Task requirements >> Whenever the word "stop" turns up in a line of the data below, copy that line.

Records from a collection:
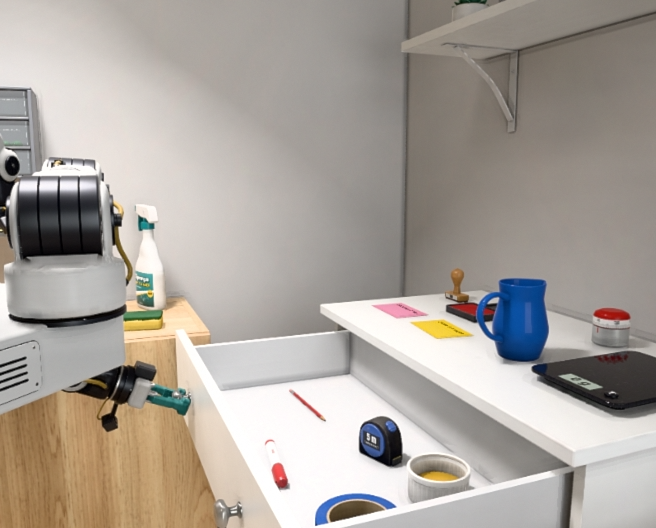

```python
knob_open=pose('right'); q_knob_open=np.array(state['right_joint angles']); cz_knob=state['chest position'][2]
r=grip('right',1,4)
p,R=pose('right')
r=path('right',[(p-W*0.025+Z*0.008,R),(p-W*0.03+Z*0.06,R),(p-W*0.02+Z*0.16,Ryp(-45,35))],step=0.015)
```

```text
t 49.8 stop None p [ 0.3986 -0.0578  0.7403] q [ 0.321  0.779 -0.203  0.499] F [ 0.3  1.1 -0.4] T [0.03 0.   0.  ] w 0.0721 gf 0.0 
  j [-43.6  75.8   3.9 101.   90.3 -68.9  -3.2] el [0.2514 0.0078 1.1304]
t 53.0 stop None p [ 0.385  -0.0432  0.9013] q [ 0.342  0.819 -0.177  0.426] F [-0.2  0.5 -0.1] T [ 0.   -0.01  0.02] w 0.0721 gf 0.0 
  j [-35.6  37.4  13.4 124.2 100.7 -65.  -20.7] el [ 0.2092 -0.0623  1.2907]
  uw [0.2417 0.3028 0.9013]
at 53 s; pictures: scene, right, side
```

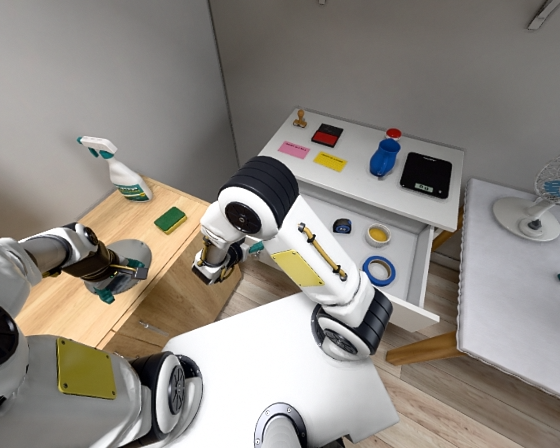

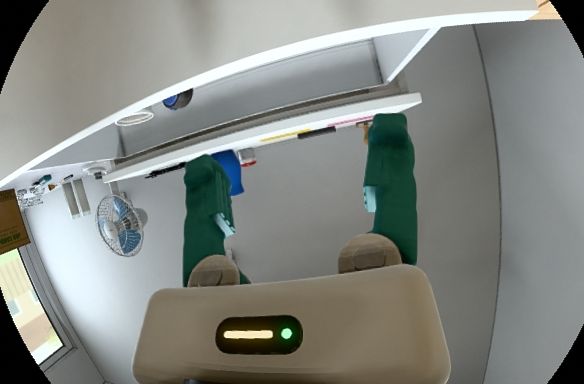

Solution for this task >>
t 49.8 stop None p [ 0.3986 -0.0578  0.7403] q [ 0.321  0.779 -0.203  0.499] F [ 0.3  1.1 -0.4] T [0.03 0.   0.  ] w 0.0721 gf 0.0 
t 53.0 stop None p [ 0.385  -0.0432  0.9013] q [ 0.342  0.819 -0.177  0.426] F [-0.2  0.5 -0.1] T [ 0.   -0.01  0.02] w 0.0721 gf 0.0 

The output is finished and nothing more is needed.